La organización arquitectónica ofrecida al visitante (el ultimo piso son oficinas y hay ciertos espacios de uso técnico) se complementa con algunos espacios vacíos que sorprenden en algunos puntos el recorrido y que no hacen sino testimoniar el lema siempre presente: el vacío y la ausencia.
A estos espacios vacíos y al contenido le dedicaré otros comentarios en los próximos días.

miércoles, 15 de diciembre de 2010

SACHSENHAUSEN

Arbeit macht frei (El trabajo os hará libres). Esta frase recibía a los prisioneros en la puerta de acceso. Comenzaba el desprecio.
  Situado en las cercanías de Berlín, Sachsenhausen fue un Campo de concentración nazi durante el período de 1936 a 1945. Por sus instalaciones pasaron, o quedaron para siempre, unas 200.000 personas, adversarios del régimen, miembros de colectivos considerados inferiores, y prisioneros de guerra. Por su proximidad a la capital, Berlín, sirvió de escuela a la mayoría del personal destinado a otros campos. De hecho se proyectó como campo de concentración típico e ideal para todo el territorio del Reich. En cierta medida es el heredero del Campo de concentración de Orianenburgo en funcionamiento desde 1933 a 1934 en una población limítrofe a Sachsenhausen. Sólo tres meses después de concluir la guerra las instalaciones del campo de concentración se convierten en un Campo especial tutelado por el ejército soviético. En este tiempo 60.000 prisioneros fueron retenidos o murieron en sus instalaciones. Entre los años 1961 y 1990 (básicamente el período de existencia de la RDA) el conjunto se denomina Lugar Nacional de Recuerdo y Conmemoración de Sachsenhausen. Se destruyen casi todas las construcciones originales, y se aboga por un monumento, la reconstrucción de algunos barracones y algunos restos significativos para destacar la victoria sobre el fascismo. Desde 1993, es decir tras la unificación alemana, se adopta la denominación de Lugar Conmemorativo y Museo de Sachsenhausen.
Torre A. Es la torre de entrada. Desde la balconada que mira al campo se domina todo el terreno. Entre cadenas, el lugar donde se situó el patíbulo. Las ejecuciones siempre eran públicas.
  Hace una semana hice una visita de actualización de conocimientos sobre los museos berlineses a los que dedicaré varias entradas en este blog.
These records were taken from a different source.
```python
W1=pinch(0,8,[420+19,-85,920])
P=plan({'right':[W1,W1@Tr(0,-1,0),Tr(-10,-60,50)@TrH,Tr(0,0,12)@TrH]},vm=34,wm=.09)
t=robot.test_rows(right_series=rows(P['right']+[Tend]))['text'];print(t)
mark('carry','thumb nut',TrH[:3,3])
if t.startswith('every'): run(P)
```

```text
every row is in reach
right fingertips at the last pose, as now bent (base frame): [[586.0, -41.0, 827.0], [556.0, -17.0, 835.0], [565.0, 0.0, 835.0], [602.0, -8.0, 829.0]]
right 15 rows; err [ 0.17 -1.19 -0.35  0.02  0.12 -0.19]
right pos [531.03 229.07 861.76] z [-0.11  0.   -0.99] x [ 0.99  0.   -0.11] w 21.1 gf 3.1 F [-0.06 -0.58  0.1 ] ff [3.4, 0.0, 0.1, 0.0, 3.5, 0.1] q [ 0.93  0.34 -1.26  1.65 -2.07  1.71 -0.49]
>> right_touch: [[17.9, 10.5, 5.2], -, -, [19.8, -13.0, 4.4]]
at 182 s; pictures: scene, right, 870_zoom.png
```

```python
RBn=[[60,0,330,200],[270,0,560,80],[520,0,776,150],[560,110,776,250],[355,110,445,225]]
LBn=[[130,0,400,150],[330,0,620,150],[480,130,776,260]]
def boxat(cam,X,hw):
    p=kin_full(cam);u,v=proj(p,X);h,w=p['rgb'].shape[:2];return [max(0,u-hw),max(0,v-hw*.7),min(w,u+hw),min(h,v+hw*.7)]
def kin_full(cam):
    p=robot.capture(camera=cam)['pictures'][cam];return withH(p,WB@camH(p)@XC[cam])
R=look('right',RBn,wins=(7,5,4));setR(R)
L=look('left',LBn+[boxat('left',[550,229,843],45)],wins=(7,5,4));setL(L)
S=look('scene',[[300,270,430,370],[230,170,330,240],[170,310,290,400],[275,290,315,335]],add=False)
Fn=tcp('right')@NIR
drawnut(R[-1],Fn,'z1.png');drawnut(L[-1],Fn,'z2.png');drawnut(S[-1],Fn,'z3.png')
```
La visita al Museo Judío de Berlín realizada en todo momento desde la emoción de lo sentido entre sus muros y el reconocimiento  de la aceptación por los alemanes de su propia historia (en el doble sentido de autocrítica por su parte y respeto por la mía) me aconsejaron profundizar un poco más en esa sensación visitando Sachsenhausen. El Museo Judío de Berlín es obra de un judío polaco en un programa arquitectónico de ”actualización” de Berlín como capital. Sachsenhausen es la obra de alemanes de diversas épocas sobre su propia memoria histórica en las fases menos honrosas para dar “recuerdo” e “instrucción” a las generaciones venideras. Con las comillas quiero señalar lo ambiguo que se presentan en este contexto los conceptos de recuerdo e instrucción o enseñanza.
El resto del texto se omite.